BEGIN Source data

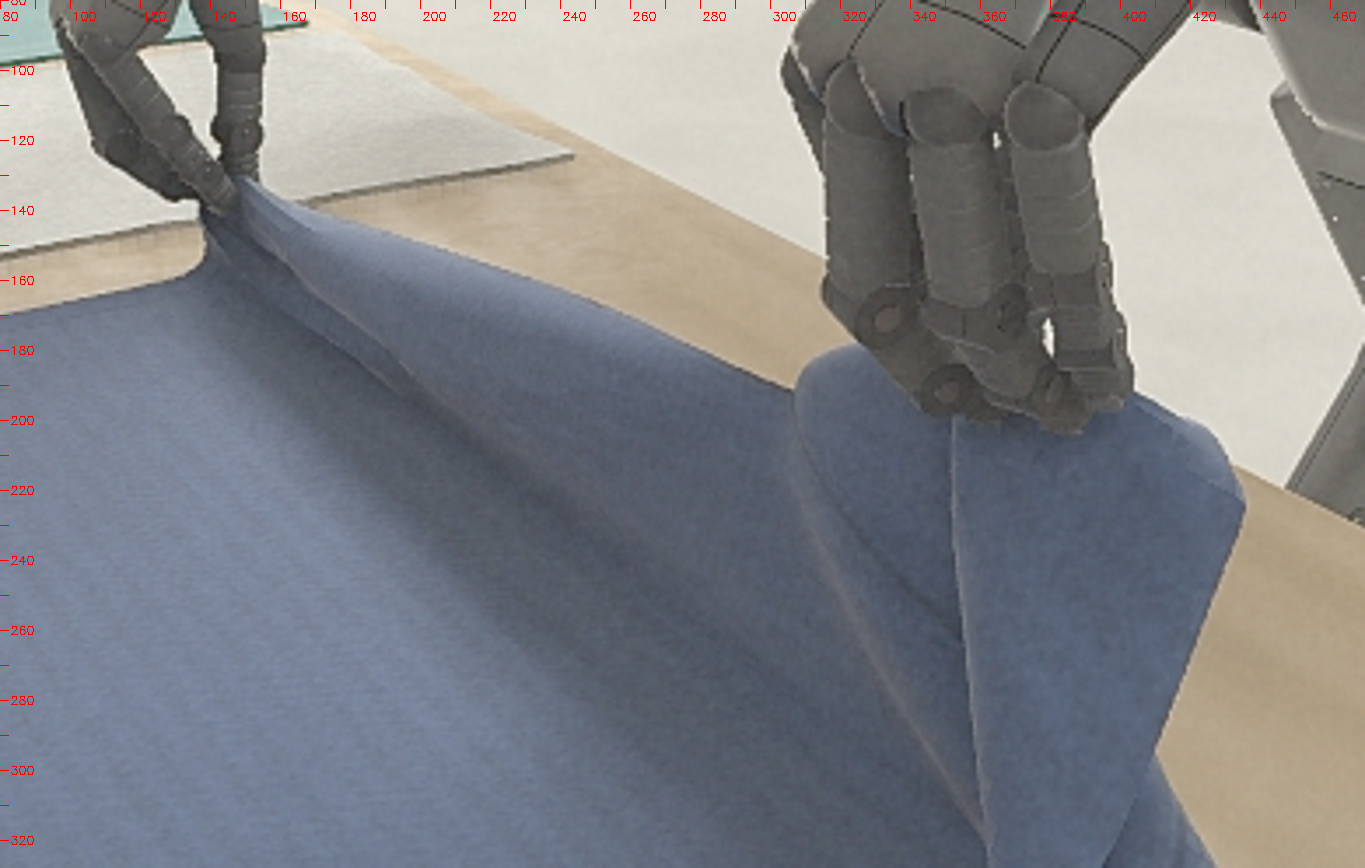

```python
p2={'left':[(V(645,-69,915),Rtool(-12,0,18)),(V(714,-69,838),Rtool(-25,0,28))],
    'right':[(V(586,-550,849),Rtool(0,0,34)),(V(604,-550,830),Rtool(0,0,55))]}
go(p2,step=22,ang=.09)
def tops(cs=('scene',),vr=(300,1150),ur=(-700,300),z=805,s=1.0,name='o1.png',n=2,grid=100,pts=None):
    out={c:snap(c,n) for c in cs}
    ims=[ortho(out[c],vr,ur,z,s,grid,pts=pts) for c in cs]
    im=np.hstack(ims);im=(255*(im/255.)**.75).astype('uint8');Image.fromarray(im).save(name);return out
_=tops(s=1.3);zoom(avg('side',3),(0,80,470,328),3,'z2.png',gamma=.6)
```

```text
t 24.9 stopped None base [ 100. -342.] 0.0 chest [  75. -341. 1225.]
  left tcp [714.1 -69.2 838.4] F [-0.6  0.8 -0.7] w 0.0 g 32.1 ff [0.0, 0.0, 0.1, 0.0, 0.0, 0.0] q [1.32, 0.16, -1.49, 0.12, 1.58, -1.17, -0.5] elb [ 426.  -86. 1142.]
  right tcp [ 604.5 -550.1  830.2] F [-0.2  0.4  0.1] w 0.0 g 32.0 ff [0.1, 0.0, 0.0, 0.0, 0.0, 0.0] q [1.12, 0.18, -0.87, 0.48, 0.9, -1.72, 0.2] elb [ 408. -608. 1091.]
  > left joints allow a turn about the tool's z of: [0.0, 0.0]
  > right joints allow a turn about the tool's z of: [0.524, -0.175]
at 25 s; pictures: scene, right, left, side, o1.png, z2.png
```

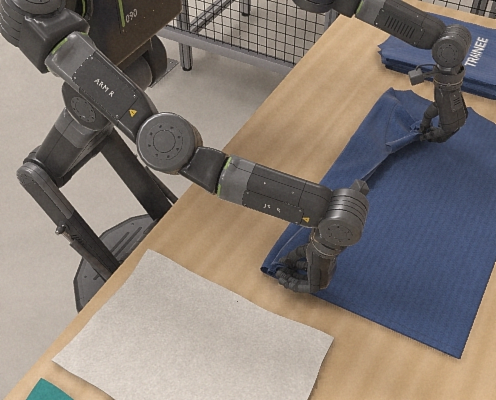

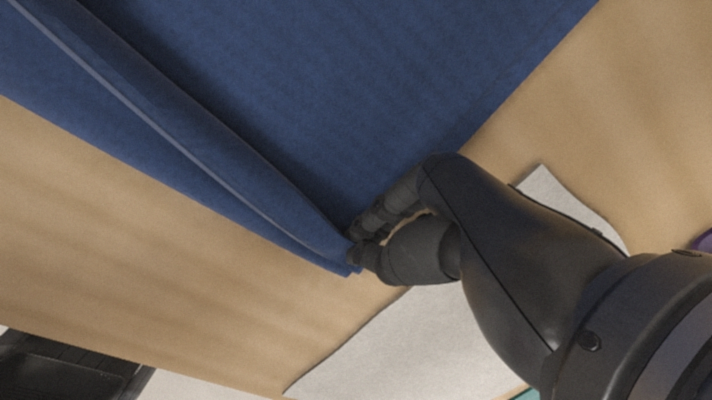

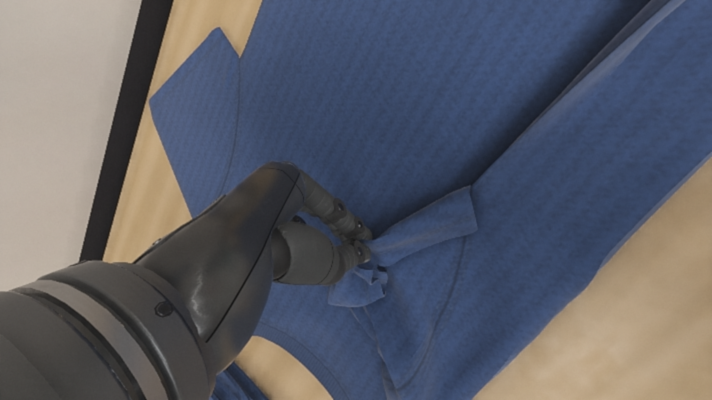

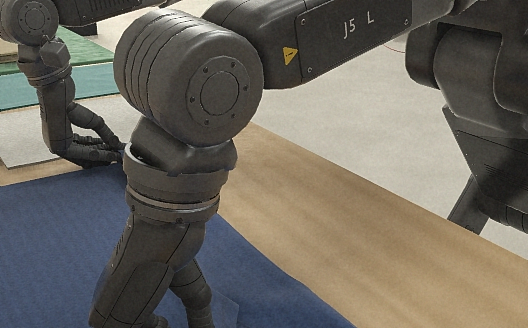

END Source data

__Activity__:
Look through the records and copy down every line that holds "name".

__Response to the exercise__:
def tops(cs=('scene',),vr=(300,1150),ur=(-700,300),z=805,s=1.0,name='o1.png',n=2,grid=100,pts=None):
    im=np.hstack(ims);im=(255*(im/255.)**.75).astype('uint8');Image.fromarray(im).save(name);return out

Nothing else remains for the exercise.